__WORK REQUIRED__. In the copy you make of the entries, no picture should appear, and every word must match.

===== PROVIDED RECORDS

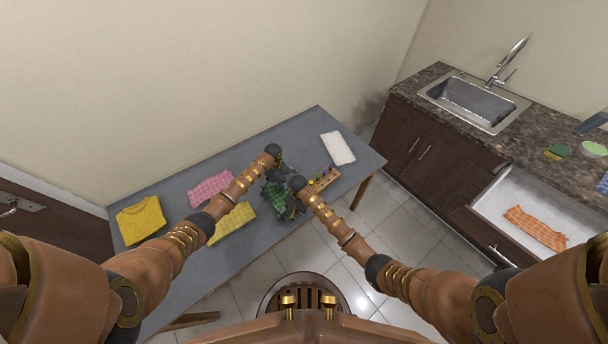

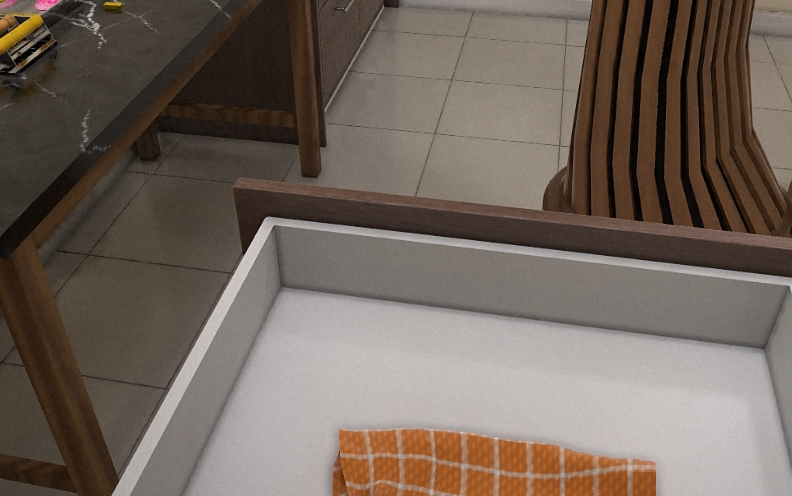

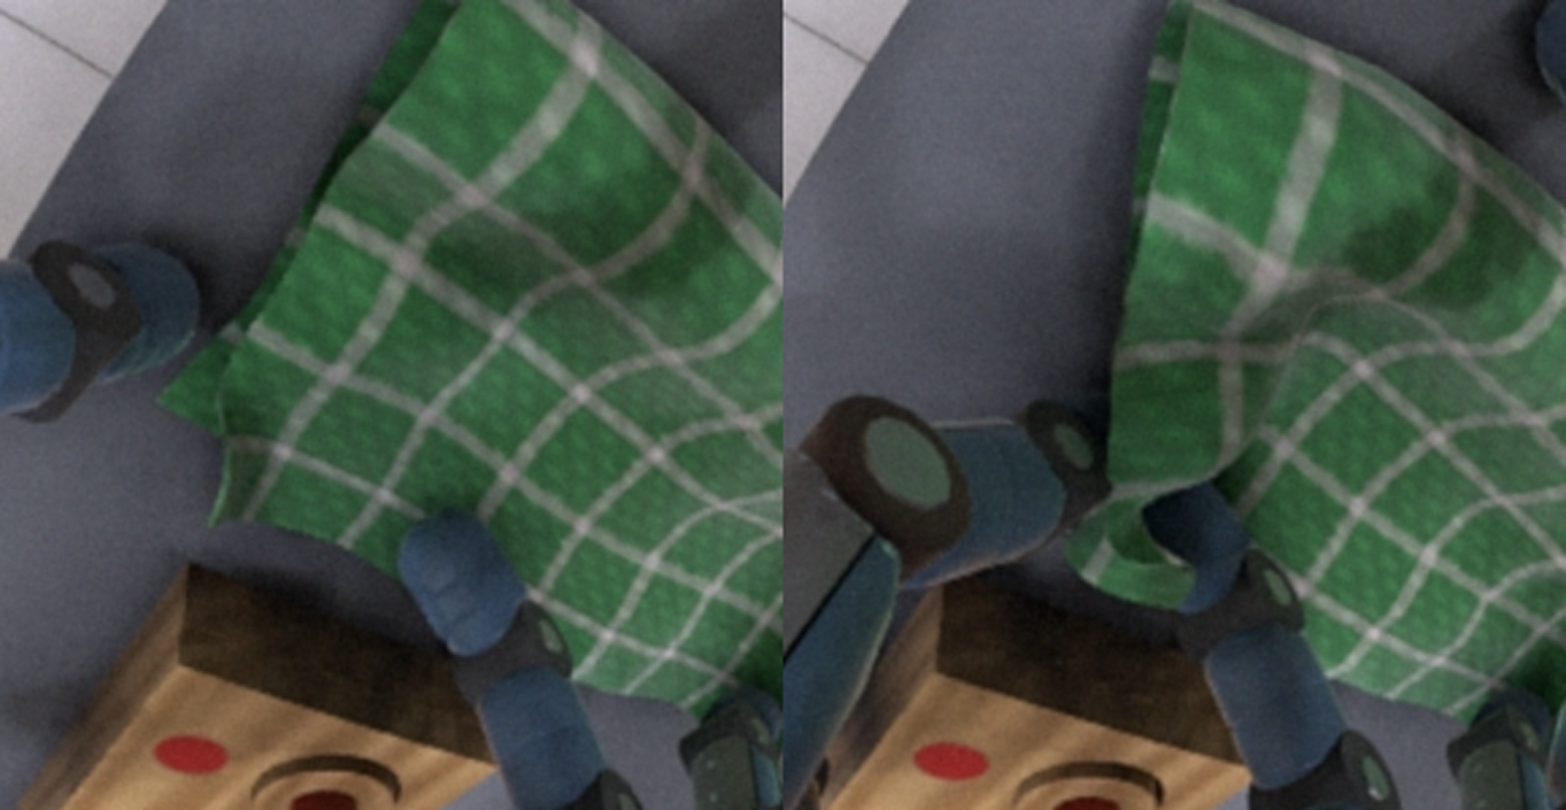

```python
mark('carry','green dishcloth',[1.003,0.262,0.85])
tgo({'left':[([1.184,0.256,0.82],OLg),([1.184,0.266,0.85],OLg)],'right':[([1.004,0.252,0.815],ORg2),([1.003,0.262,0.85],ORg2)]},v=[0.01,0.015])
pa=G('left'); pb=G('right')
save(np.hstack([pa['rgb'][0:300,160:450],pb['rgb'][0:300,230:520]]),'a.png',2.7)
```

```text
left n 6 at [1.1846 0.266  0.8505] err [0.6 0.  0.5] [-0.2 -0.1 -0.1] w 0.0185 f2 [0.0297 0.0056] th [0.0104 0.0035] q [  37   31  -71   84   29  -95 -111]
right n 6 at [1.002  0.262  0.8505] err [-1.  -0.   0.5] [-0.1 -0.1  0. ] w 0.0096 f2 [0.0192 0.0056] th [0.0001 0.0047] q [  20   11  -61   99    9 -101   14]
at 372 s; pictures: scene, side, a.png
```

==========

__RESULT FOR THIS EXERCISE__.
```python
mark('carry','green dishcloth',[1.003,0.262,0.85])
tgo({'left':[([1.184,0.256,0.82],OLg),([1.184,0.266,0.85],OLg)],'right':[([1.004,0.252,0.815],ORg2),([1.003,0.262,0.85],ORg2)]},v=[0.01,0.015])
pa=G('left'); pb=G('right')
save(np.hstack([pa['rgb'][0:300,160:450],pb['rgb'][0:300,230:520]]),'a.png',2.7)
```

```text
left n 6 at [1.1846 0.266  0.8505] err [0.6 0.  0.5] [-0.2 -0.1 -0.1] w 0.0185 f2 [0.0297 0.0056] th [0.0104 0.0035] q [  37   31  -71   84   29  -95 -111]
right n 6 at [1.002  0.262  0.8505] err [-1.  -0.   0.5] [-0.1 -0.1  0. ] w 0.0096 f2 [0.0192 0.0056] th [0.0001 0.0047] q [  20   11  -61   99    9 -101   14]
at 372 s; pictures: scene, side, a.png
```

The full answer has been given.